An overview of key search strategies to locate grey literature, informal or unpublished material. Provides sources and instructions on reporting requirements for systematic reviews.

Overview title banner

What and why of grey literature

'Information produced on all levels of government, academics, business and industry in electronic and print formats not controlled by commercial publishing, i.e. where publishing is not the primary activity of the producing body'

- 1997 International Conference on Grey Literature, Luxembourg - definition expanded in New York, 2004 

A few distinguishing characteristics of grey literature - typically...

  • limited distribution
  • difficult to find
  • not formally part of 'traditional' publishing models
  • highly variable in quality
  • may not have undergone peer review
  • ongoing availability not guaranteed
  • file formats may vary

This Guide focuses on 'other' sources and approaches - everything other than searching standard 'bibliographic' databases typically dominated by journal articles, such as MEDLINE, PsycInfo and Business Source Complete. The relevant material you find may be 'grey' or published.

'Grey literature is recognized as a key source of evidence, argument, innovation, and understanding in many disciplines including science, engineering, health, social sciences, education, the arts and humanities'

Pisa Declaration on Policy Development for Grey Literature Resources, 2014

Grey literature:

  • introduces alternative perspectives
  • may be the only source of information (where there is little published evidence)
  • overcomes or minimises publication/reporting bias
  • can be essential in emerging, changing or interdisciplinary research areas e.g. alternative medicine
  • may find unique information not found elsewhere, especially in emerging research areas
  • complements published research and fills in the research gaps
  • can contain more local information
  • helps offset the bias in published results e.g. drug trials

Grey literature as a part of 'other methods' in PRISMA 2020 ('other sources' in PRISMA 2009)

Excerpt from the PRISMA 2020 flow diagram

PRISMA 2020 flow diagram template for systematic reviews - excerpt [Page et al. (2021). The PRISMA 2020 statement: an updated guideline for reporting systematic reviews. BMJ, 372, n71.]

A range of approaches and sources are recommended to ensure that you locate all relevant studies (as part of an 'exhaustive' search). 

For example, the Cochrane Manual recommends contacting 'relevant individuals and organizations', searching trials registers, and backward and forward citation searching, alongside searching for grey literature such as reports and conference abstracts. This is everything other than the core search of databases that primarily index published literature such as journal articles.

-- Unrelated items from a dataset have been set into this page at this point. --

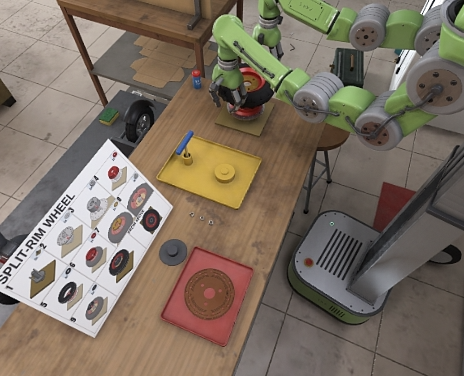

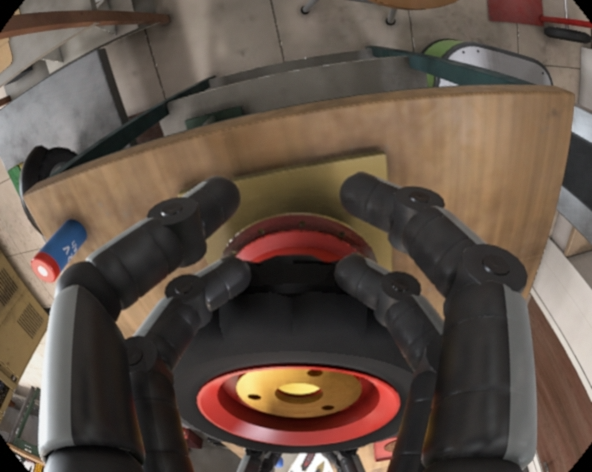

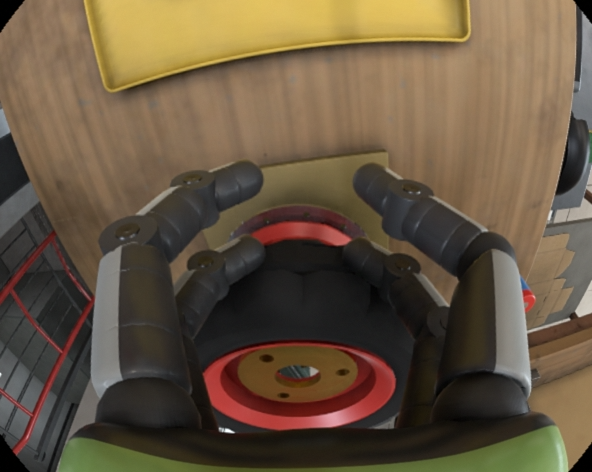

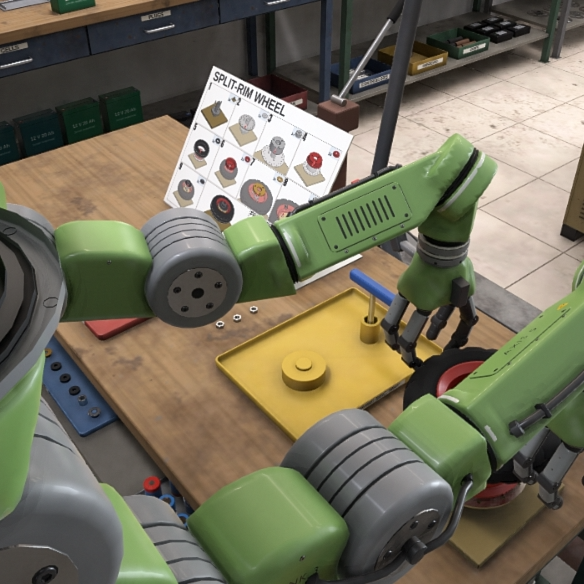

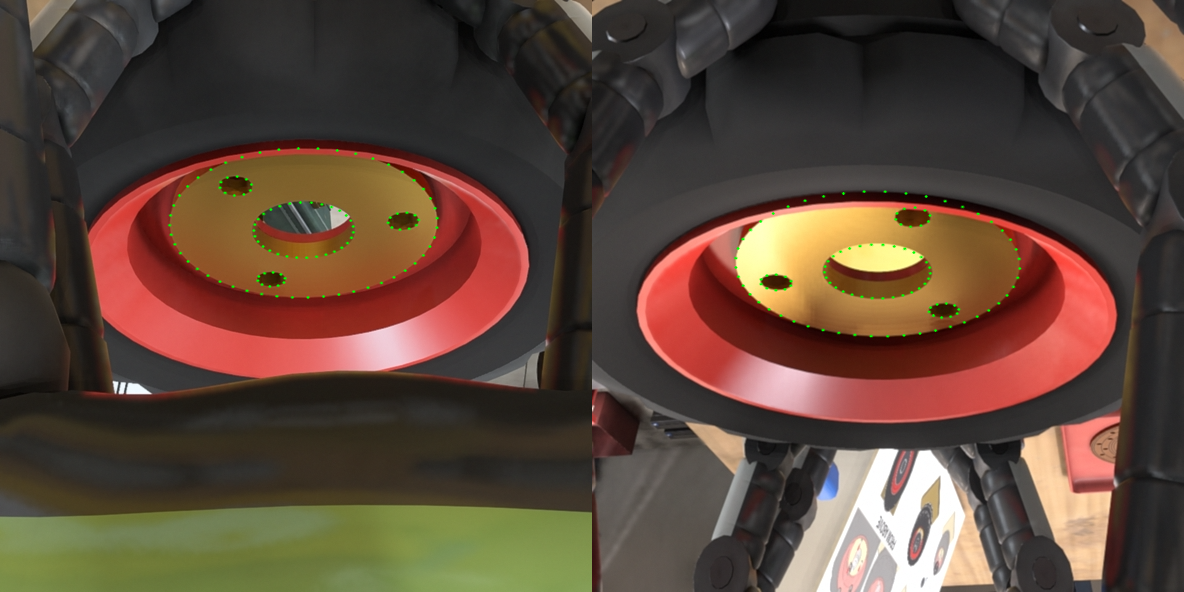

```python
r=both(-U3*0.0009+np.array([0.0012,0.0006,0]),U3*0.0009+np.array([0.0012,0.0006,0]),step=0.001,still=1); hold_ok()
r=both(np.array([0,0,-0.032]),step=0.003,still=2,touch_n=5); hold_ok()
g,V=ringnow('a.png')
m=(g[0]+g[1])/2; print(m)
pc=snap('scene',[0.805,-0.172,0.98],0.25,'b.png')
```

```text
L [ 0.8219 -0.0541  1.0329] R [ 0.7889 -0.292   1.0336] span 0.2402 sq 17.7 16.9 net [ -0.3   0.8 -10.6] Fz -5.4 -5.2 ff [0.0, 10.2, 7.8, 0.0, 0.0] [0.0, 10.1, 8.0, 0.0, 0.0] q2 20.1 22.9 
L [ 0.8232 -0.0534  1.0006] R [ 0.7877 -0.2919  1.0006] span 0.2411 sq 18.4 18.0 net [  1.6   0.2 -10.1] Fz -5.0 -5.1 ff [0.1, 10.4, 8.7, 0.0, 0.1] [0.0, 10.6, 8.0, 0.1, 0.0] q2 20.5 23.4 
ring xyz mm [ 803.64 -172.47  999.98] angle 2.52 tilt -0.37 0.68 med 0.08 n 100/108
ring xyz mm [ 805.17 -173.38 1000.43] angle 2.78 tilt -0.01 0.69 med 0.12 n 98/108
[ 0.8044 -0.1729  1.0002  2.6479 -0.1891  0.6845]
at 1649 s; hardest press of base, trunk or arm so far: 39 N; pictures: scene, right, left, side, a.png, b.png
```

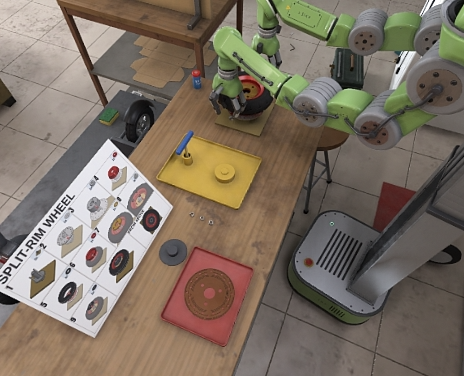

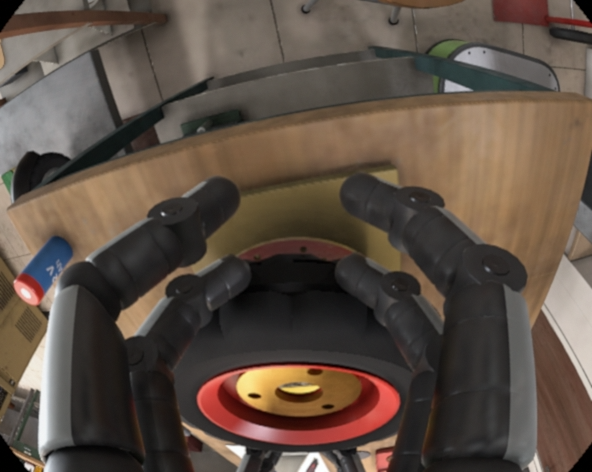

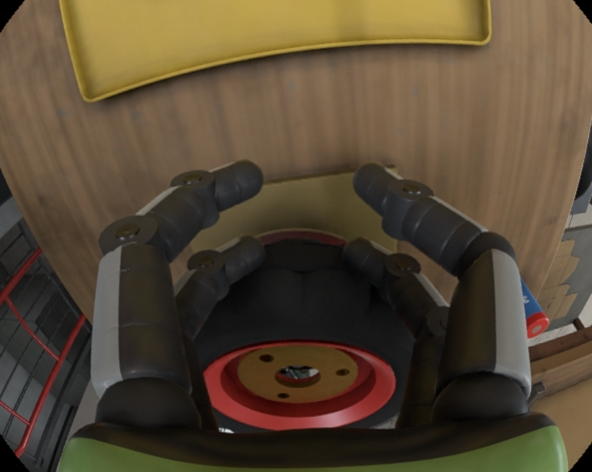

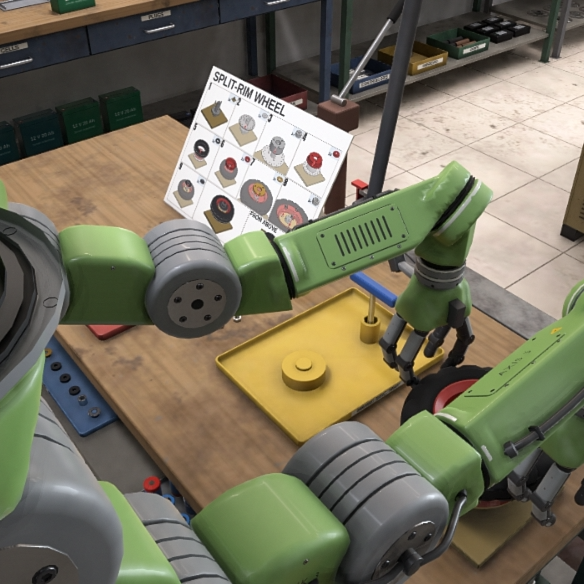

In terms of reporting, PRISMA 2020 indicates that records from databases and study registers be recorded in one section, and records identified via 'other methods' in a separate box to the right. 

Guidelines and standards

The Cochrane Handbook recommends specific forms of grey literature (which it defines as 'reports [of studies] published outside of traditional commercial publishing') be searched for compliant systematic reviews in the health sciences. It also recommends a number of alternative approaches to locating relevant studies.

Visit the handbook for more information.

PRISMA 2020 details reporting requirements for information sources and strategies.

Grey literature in evidence based practice

Its key purpose is to overcome (or at least minimise) publication or reporting bias.

“…published trials tend to be larger and show an overall greater treatment effect than grey trials.”
(Hopewell et al. 2007, p. 2).

¨Campbell reviews must include a systematic search for unpublished reports (to avoid publication bias)”
(Campbell Collaboration)

Many scientifically valid studies, especially those with negative results, may never be published. If your review is solely based on published literature, which tends to report positive results, your conclusions regarding effects are more likely to be exaggerated.